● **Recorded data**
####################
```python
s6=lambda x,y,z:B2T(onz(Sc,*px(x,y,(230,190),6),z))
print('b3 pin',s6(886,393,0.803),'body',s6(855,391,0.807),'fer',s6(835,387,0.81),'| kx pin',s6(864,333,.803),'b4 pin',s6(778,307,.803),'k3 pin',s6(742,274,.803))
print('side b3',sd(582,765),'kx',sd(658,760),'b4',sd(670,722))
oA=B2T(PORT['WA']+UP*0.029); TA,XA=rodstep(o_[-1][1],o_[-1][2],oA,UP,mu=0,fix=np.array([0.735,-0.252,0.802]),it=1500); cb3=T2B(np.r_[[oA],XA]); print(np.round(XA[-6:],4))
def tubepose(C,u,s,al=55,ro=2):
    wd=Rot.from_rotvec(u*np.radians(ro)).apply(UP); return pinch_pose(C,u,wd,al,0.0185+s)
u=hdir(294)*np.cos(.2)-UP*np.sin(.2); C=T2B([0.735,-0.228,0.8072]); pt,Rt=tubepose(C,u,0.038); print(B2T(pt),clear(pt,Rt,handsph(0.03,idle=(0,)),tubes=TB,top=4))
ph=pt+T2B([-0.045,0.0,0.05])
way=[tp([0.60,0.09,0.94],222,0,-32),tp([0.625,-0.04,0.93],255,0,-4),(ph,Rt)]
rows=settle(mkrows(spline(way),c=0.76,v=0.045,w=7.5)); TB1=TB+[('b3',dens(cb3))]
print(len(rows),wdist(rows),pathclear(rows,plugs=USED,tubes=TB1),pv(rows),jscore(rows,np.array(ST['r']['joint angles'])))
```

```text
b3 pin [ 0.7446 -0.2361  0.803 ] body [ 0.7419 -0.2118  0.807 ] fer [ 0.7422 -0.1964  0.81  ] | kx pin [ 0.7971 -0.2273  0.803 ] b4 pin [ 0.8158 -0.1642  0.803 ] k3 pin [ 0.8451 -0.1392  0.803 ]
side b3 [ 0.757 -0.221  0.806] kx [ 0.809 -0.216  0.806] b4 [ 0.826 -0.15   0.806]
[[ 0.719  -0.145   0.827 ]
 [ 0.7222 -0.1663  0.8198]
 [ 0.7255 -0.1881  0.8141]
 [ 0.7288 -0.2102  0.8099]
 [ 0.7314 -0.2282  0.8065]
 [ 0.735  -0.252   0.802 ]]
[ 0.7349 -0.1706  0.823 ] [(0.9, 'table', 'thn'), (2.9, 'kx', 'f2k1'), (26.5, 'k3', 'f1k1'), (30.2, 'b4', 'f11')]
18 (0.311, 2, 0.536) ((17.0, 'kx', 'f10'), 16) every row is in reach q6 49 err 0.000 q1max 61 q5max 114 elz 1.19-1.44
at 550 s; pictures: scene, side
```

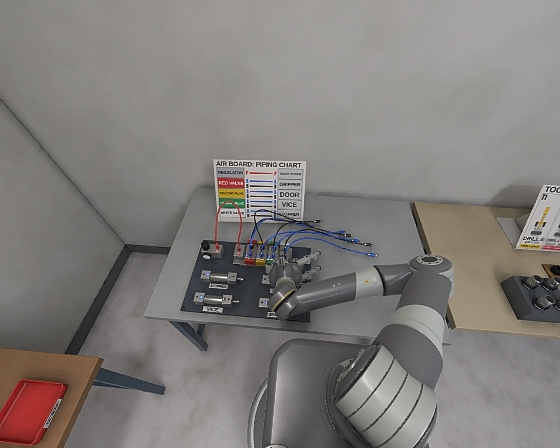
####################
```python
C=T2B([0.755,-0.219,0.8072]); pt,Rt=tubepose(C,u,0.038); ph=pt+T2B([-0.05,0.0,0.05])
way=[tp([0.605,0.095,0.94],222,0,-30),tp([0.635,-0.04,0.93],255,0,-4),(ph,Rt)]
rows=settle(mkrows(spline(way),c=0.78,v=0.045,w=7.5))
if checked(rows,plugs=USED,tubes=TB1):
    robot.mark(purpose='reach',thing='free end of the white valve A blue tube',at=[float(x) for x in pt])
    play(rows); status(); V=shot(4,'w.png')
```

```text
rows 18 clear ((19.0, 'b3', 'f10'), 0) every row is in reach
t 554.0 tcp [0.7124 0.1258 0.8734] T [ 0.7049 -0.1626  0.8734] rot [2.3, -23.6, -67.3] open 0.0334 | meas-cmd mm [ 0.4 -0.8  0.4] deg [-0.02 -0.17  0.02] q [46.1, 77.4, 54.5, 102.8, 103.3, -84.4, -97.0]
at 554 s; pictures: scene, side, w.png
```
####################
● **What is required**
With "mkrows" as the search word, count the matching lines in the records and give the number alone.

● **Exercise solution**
2